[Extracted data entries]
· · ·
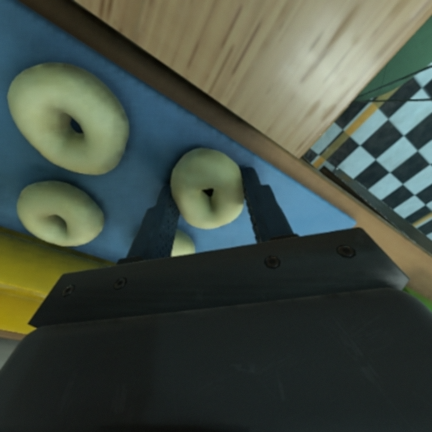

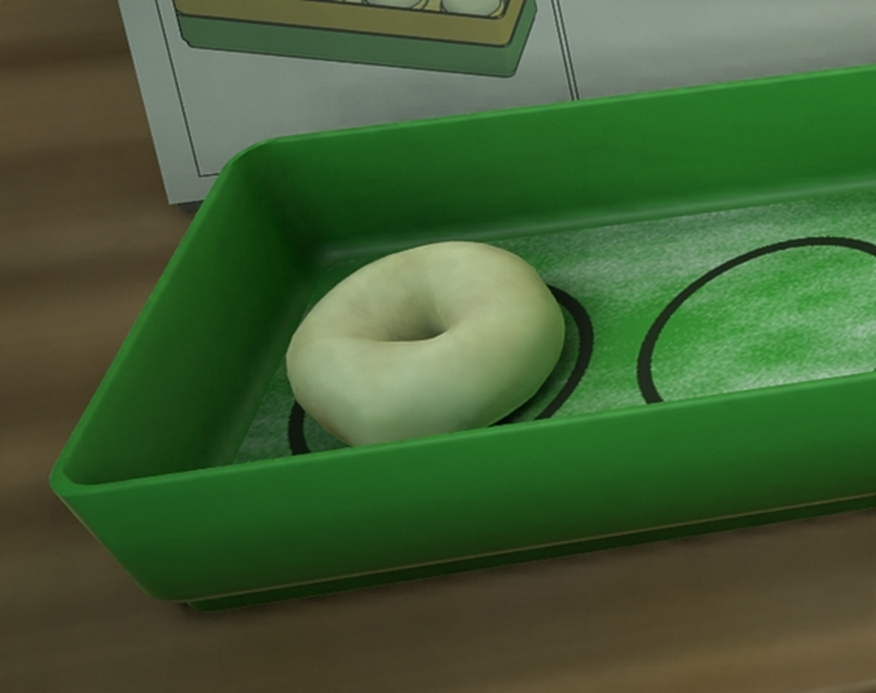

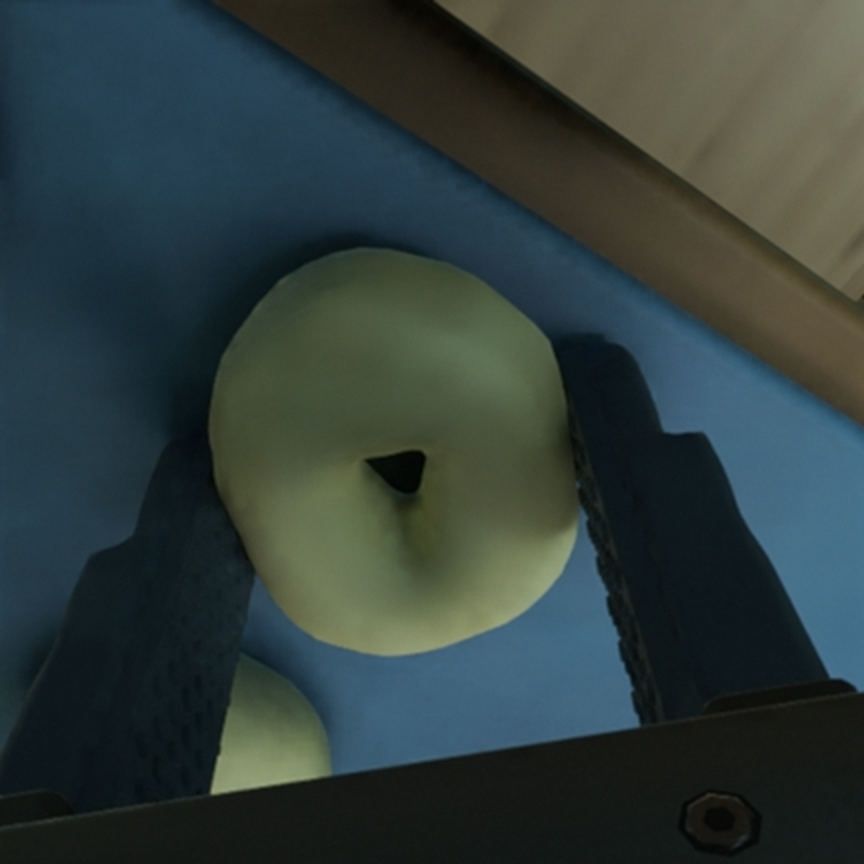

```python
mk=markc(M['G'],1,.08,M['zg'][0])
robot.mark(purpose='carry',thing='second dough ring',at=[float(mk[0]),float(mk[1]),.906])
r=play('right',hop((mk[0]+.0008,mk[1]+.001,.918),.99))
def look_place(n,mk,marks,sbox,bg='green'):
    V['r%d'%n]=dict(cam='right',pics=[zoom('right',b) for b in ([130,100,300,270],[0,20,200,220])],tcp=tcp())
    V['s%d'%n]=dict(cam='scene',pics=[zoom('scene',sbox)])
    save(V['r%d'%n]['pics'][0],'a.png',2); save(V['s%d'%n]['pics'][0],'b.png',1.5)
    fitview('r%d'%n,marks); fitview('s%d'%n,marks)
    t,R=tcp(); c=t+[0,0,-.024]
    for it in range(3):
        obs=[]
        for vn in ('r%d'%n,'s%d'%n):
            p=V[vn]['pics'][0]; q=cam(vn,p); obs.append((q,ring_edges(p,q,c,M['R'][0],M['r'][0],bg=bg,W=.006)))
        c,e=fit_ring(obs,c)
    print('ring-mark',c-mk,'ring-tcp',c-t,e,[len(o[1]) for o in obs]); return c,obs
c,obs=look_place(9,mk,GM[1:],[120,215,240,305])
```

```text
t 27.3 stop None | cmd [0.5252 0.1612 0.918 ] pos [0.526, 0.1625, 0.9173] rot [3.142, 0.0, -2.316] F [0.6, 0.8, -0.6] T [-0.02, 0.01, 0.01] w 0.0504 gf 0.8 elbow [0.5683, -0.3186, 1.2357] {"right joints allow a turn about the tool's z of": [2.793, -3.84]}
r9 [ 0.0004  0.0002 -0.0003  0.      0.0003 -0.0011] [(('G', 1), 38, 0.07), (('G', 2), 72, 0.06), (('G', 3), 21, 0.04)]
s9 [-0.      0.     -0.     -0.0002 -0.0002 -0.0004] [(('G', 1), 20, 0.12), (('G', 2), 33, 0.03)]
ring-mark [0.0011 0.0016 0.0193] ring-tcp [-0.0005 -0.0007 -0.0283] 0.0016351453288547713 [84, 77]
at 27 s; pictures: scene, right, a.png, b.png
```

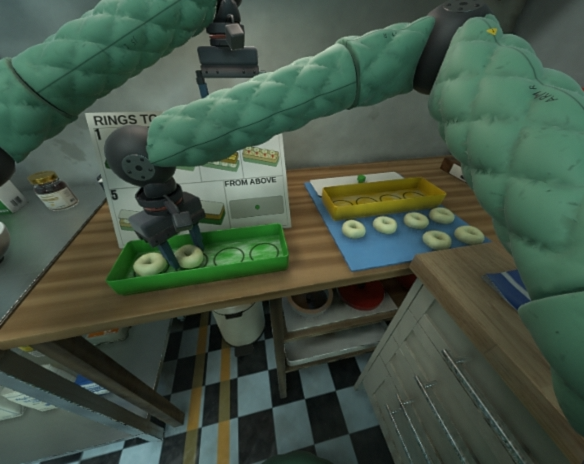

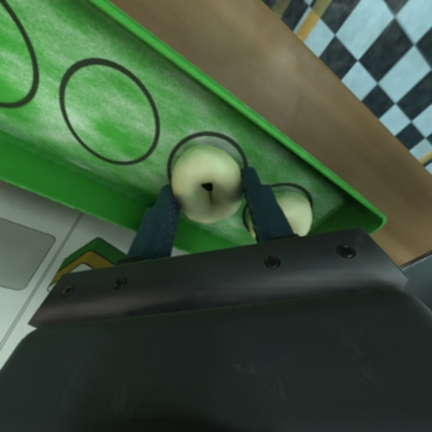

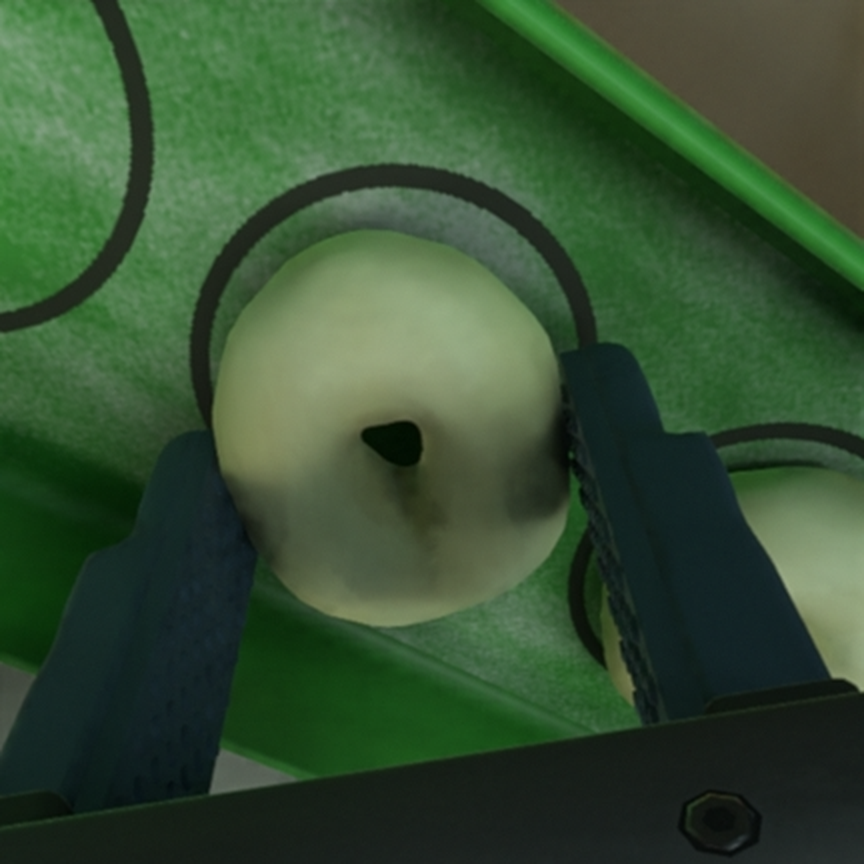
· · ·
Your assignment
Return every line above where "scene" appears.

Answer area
    V['s%d'%n]=dict(cam='scene',pics=[zoom('scene',sbox)])
at 27 s; pictures: scene, right, a.png, b.png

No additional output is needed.